In our finished products, we blend these two juices depending on how we use the fruit. By consumer testing and shelf life testing, we know where differences become detectable to consumers. But again, those differences can not be directly linked to the differing rates of chemical reactions taking place in the processes. We know the range for the blend where we can deliver a consistent tasting product to the consumer who is not an exper taster and rarely has two versions of rhe formula side by side to analyze critically like we do.
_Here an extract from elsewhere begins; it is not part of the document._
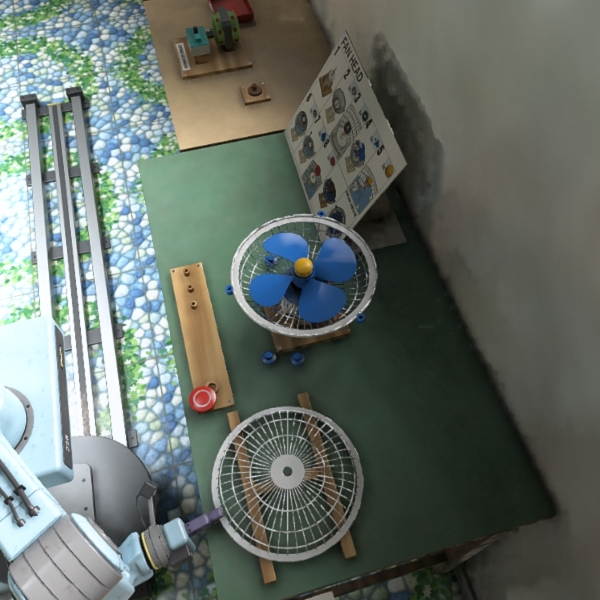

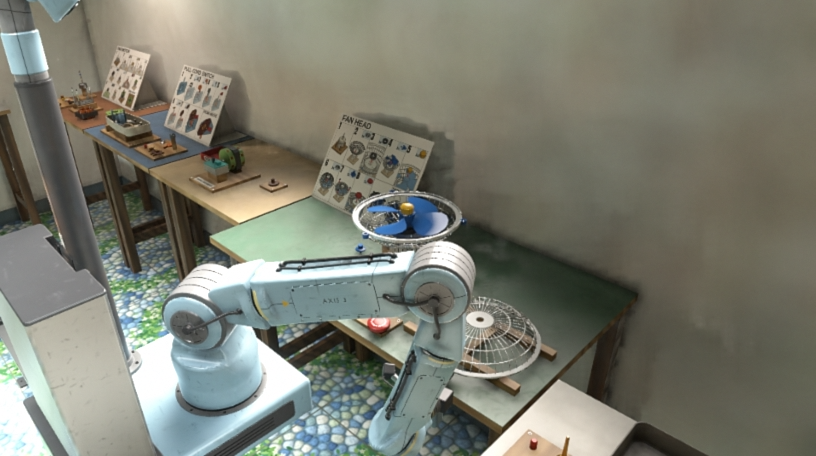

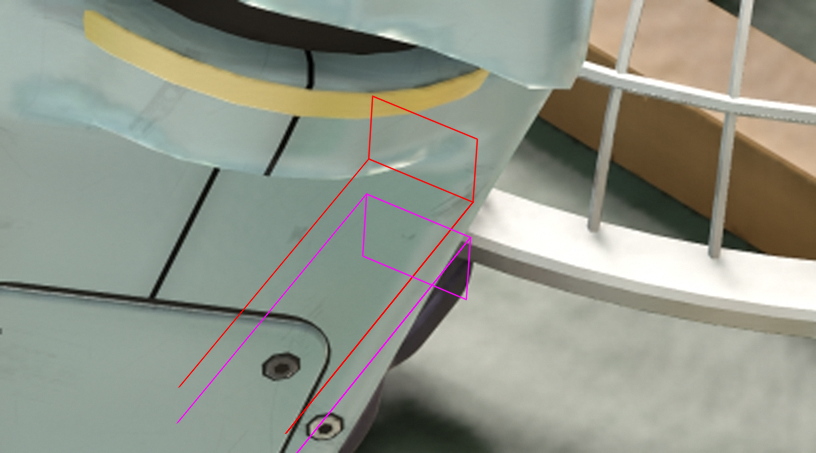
The biggest difference we see is in shelf life. Product made with the hot version suffer early browning of color, sedimentation of phenolics, and early organileptic flavor. Again, these can not be correlated with the oxidation taking place directly. It is a function of the elevated phenolic level, but our chemists tell us the oxidation that occurs at a statistically insignificant higher rate in the hot process can set up future deleterios reactions as rhe product ages. Since there is no way to set up a control from the process perspective, there is no valid test we can perform that implicates oxidation directly. I can't bubble nitrogen into 10,000 gallon tanks. It is simply a conclusion based on "connecting the dots" logically. We are setting the stage, so to speak. Even so, the biggest difference is in color stability and sedimentation, then taste.Yet we still can not definitively say oxidation is the root cause, but most of us simple engineers think the implication exists by the evidence we have.
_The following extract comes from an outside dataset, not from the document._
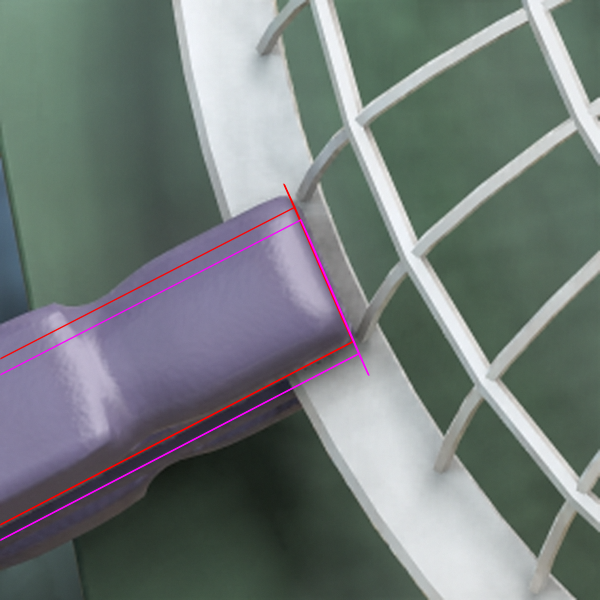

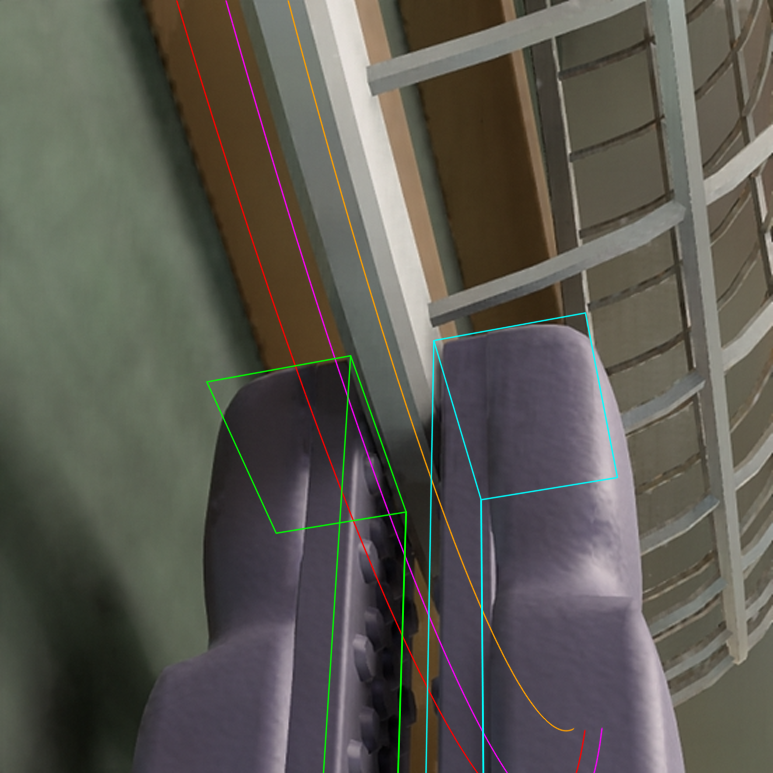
I think it is prudent to avoid oxygen where possible. I think one should take reasonable steps to keep oxygen out from start to finish, but whether extraordinary efforts are required seems a bit dubious in my mind. I can't physically change that 500 gpm recirculation flow during filtration I spoke about in the previous post, but I can run my evaporators under vacuum to both lower the temp and pull out entrained air and dissolved oxygen. I can dose sufficient enzyme to minimze the reaction time. I can minimize and chill my run back flow from the hot fill fillers to minize heat accumulation. I can get the finished product cooled quickly once it is in the bottle. I can use RO in the cold process to remove half the water, then finish with a lower temp evaporator. I can dearate during the hot fill process.
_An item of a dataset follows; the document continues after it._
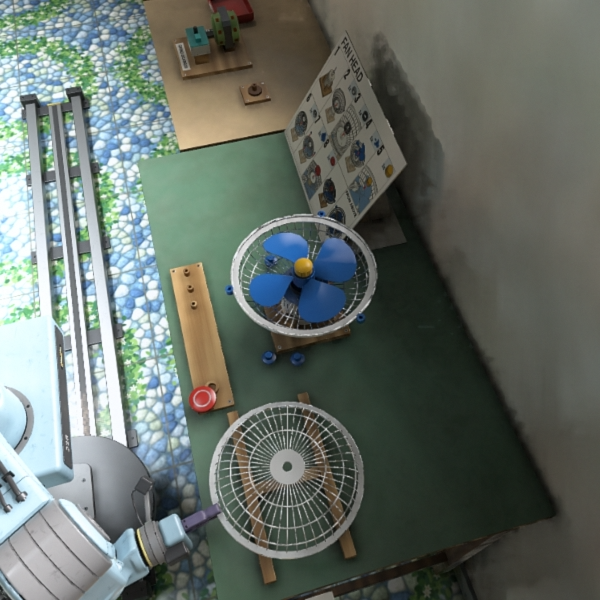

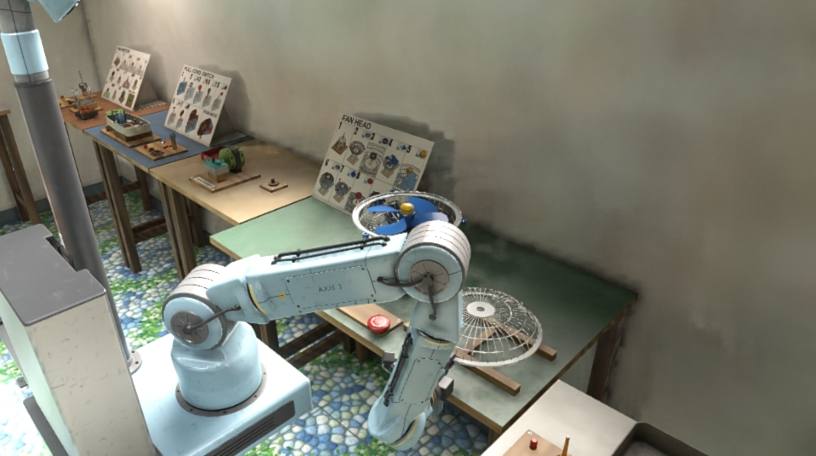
The interesting slides to me in the AHA presentation are the ones that compare nitrogen vs active addition of oxygen. The control (no added oxygen or nitrogen) versus the nitrogen sparged samples showed little difference. The differences were much greater when oxygen was actively added. That slide more or less confirms what I know from my own work. If you intentionally aerate hot product, things change. We aerate wort after chilling, right?

 

I think the common thread (no pun intended) is lowering dissolved oxygen, whether it occurs on the hot side or cold side...and whether the techniques are worth the effort (above and beyond normal homebrewing O2 mitigation techniques).

 

Seems to be the case no matter what forum you post on (save your own, I imagine).

 

Looks awesome.

 

Wow. Gorgeous brew. Love the thread — so much food for thought — thx for posting.